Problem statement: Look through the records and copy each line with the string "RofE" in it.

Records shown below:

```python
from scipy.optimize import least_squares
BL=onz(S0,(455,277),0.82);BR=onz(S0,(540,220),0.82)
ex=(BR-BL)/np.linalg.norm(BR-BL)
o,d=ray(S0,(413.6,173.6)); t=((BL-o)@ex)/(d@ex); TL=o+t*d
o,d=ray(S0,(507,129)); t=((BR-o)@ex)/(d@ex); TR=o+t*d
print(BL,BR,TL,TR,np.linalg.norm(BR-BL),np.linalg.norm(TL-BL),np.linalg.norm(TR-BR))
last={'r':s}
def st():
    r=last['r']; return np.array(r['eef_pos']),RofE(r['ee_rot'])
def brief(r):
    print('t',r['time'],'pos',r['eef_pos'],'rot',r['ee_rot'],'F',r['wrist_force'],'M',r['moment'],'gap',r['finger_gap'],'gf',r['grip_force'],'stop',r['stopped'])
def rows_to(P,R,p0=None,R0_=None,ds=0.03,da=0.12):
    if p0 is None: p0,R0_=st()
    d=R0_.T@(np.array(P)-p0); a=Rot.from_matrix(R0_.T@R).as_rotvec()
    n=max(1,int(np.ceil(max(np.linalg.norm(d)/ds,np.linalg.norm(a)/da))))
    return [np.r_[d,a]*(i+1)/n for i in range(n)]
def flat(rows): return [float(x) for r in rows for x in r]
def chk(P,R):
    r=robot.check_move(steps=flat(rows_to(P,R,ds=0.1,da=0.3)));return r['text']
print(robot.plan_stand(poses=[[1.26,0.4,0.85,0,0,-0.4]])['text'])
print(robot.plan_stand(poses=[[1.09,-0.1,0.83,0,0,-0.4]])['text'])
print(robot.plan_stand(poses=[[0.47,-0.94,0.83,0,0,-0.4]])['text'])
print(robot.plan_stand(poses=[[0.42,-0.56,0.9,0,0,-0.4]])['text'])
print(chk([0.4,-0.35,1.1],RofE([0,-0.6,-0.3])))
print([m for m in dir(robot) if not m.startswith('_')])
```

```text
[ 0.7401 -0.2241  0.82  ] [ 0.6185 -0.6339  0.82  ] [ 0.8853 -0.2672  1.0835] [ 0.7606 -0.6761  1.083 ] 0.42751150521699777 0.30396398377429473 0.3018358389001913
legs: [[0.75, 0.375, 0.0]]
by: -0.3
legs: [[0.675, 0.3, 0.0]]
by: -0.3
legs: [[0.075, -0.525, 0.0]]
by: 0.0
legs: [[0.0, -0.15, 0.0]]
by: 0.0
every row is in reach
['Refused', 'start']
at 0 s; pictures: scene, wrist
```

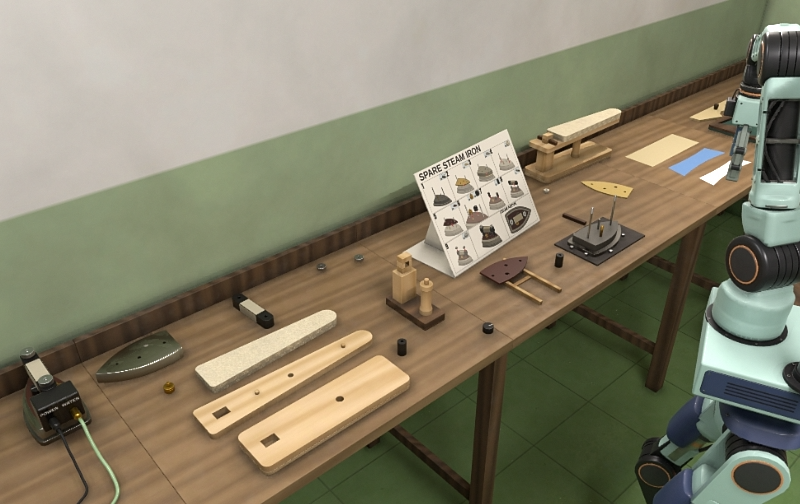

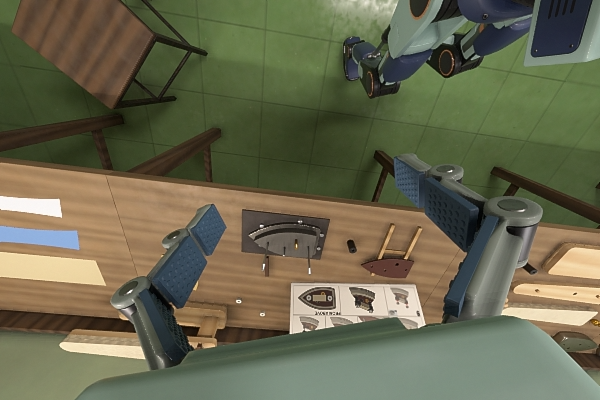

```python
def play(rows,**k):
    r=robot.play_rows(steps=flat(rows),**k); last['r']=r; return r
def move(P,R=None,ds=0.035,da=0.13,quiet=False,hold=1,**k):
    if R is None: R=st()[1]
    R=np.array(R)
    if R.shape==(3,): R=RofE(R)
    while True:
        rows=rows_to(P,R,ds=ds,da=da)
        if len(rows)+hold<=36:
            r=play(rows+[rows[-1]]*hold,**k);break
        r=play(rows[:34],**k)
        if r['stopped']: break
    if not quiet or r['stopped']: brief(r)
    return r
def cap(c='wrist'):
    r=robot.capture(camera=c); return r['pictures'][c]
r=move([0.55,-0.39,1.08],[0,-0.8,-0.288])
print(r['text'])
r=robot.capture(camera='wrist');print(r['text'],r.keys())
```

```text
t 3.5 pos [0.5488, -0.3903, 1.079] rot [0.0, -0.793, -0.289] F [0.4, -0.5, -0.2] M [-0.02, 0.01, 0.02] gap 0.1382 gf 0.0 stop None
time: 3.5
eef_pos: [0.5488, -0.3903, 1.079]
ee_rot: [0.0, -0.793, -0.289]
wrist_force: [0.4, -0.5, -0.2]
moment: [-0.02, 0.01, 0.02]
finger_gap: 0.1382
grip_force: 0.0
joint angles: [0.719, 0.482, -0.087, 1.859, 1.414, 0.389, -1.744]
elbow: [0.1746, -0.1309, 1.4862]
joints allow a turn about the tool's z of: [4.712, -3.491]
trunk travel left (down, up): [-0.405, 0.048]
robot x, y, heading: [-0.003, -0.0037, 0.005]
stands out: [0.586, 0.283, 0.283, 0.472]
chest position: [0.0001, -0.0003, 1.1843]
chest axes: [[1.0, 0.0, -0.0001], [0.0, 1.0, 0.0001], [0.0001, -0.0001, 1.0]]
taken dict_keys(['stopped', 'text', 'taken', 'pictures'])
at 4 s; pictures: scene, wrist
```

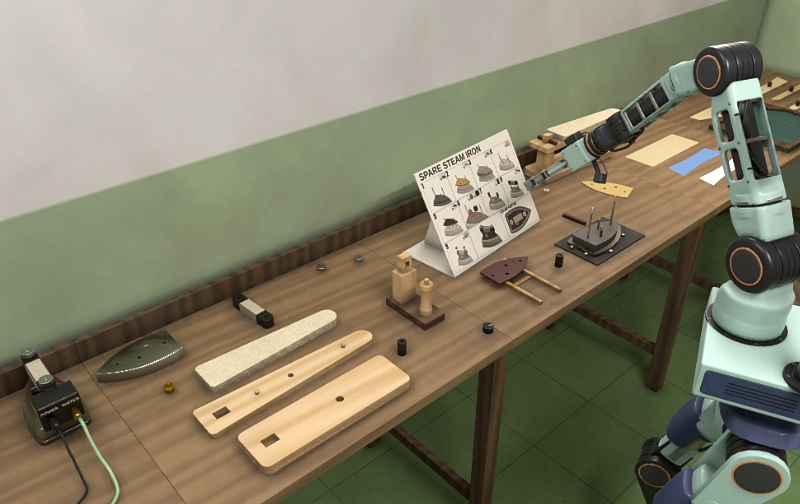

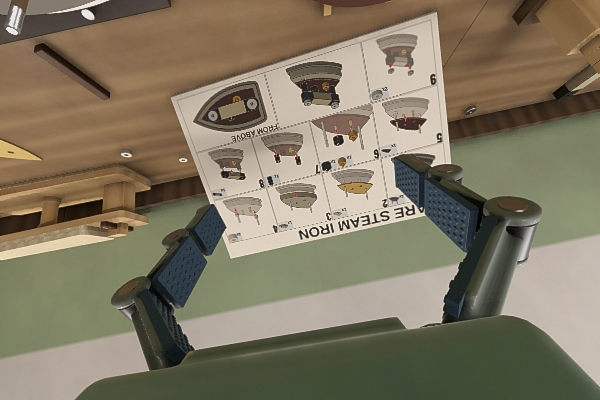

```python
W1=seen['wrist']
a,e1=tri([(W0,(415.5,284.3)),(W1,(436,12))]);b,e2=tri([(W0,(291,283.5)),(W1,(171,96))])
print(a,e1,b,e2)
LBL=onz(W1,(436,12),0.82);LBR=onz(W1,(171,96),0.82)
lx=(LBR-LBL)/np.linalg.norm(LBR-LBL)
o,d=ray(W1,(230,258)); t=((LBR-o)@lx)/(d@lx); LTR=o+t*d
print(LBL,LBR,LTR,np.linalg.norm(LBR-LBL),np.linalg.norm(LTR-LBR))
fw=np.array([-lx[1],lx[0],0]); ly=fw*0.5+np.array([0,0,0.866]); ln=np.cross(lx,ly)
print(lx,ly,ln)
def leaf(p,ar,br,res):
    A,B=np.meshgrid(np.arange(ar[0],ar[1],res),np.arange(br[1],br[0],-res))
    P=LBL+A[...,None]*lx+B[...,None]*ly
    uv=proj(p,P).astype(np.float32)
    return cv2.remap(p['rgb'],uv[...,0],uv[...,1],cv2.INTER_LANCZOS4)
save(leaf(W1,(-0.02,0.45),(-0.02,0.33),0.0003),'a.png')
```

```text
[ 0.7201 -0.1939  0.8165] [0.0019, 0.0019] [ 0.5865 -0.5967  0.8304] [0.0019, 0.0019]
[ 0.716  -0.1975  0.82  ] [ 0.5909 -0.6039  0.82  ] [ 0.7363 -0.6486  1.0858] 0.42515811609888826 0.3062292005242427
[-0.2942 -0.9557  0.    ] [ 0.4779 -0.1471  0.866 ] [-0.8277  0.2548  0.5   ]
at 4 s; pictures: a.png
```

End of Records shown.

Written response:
    r=last['r']; return np.array(r['eef_pos']),RofE(r['ee_rot'])
print(chk([0.4,-0.35,1.1],RofE([0,-0.6,-0.3])))
    if R.shape==(3,): R=RofE(R)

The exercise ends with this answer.